Chez les eucaryotes, en particulier dans les cellules multicellulaires, dans lesquelles il est nécessaire que les cellules d'un même organisme conservent toutes le même patrimoine héréditaire, le rapport A+T/G+C dans l'ADN a tendance à diminuer, diminuant les possibilités de mutations génétiques somatiques .
L'existence de codons synonymes dans le code génétique pose le problème, déjà évoqué, de la multiplicité ou non des anticodons dans le RNAt.
Il est certain qu'il existe au moins un ARNt pour chaque acide aminé, mais il n'est pas également certain qu'un seul ARNt puisse se lier à un seul codon, ou puisse reconnaître indifféremment des synonymes (surtout lorsque ceux-ci ne diffèrent que pour la troisième base).

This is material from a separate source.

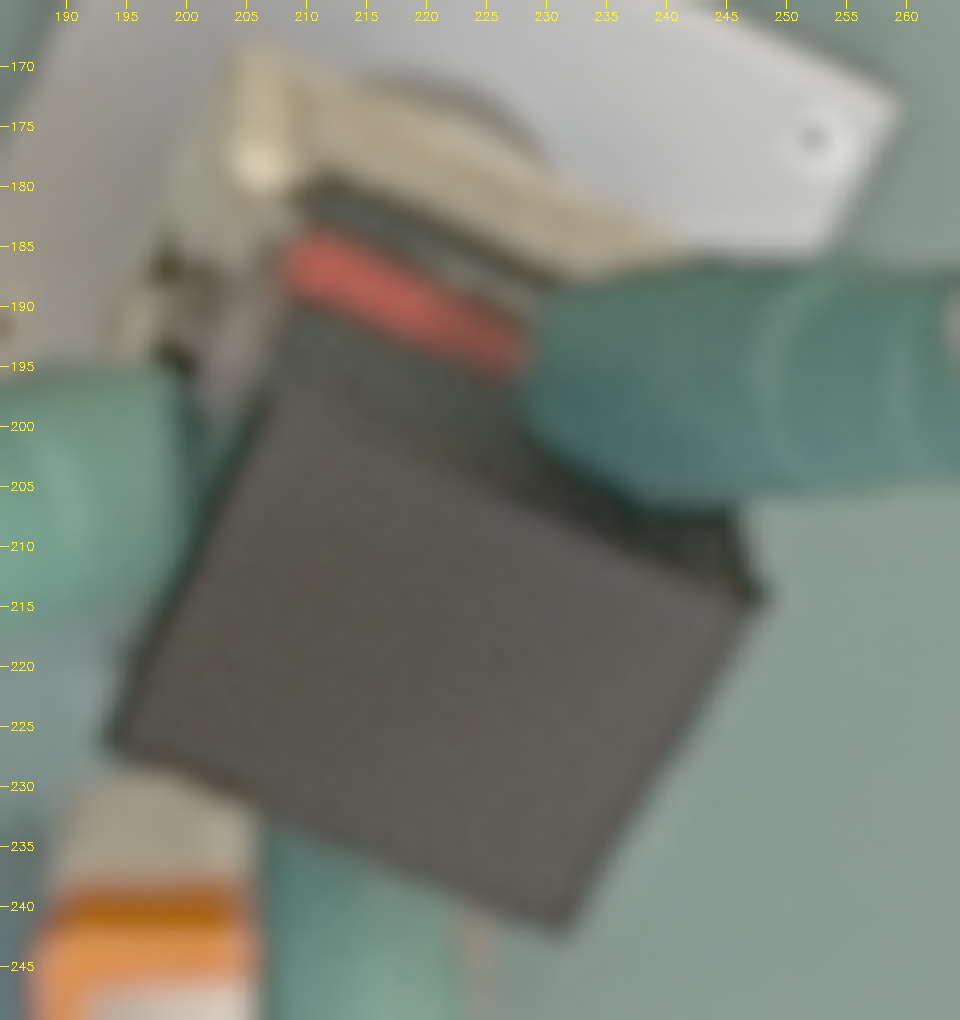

Nous pouvons conclure qu'il existe en moyenne trois codons synonymes pour chaque acide aminé, tandis que les anticodons sont au moins un et pas plus de trois.
En rappelant que les gènes sont conçus comme des segments uniques de très longues séquences polynucléotidiques d'ADN, il est clair que le début et la fin du gène unique doivent nécessairement être contenus dans la mémoire.
BIOSYNTHESE DES PROTEINES
Dans différentes parties de l'ADN, il y a l'ouverture de la double chaîne et la synthèse des différents types d'ARN.
Lors de l'étape de chargement, les ARNt se fixent sur les acides aminés (préalablement activés par l'ATP et par l'enzyme spécifique). La "machinerie" biosynthétique est incapable de "corriger" les ARNt mal chargés.
L'ARNr se scinde alors en deux sous-unités et, en se liant aux protéines ribosomiques, donne lieu à l'assemblage des ribosomes.
L'ARNm, en passant par le cytoplasme, se lie aux ribosomes, formant le polysome.Chaque ribosome, circulant sur le messager, héberge progressivement l'ARNt complémentaire des codons relatifs, prenant les acides aminés et les liant à la chaîne polypeptidique en formation.
L'ARNt relativement stable rentre dans la circulation. Les ribosomes sont également réutilisés, libérant le polypeptide déjà assemblé.
Le messager, moins stable car tout monocaténaire, est clivé (par la ribonucléase) en les ribonucléotides constitutifs.
Le cycle se poursuit ainsi en synthétisant les uns après les autres les polypeptides sur les ARN messagers fournis par la transcription.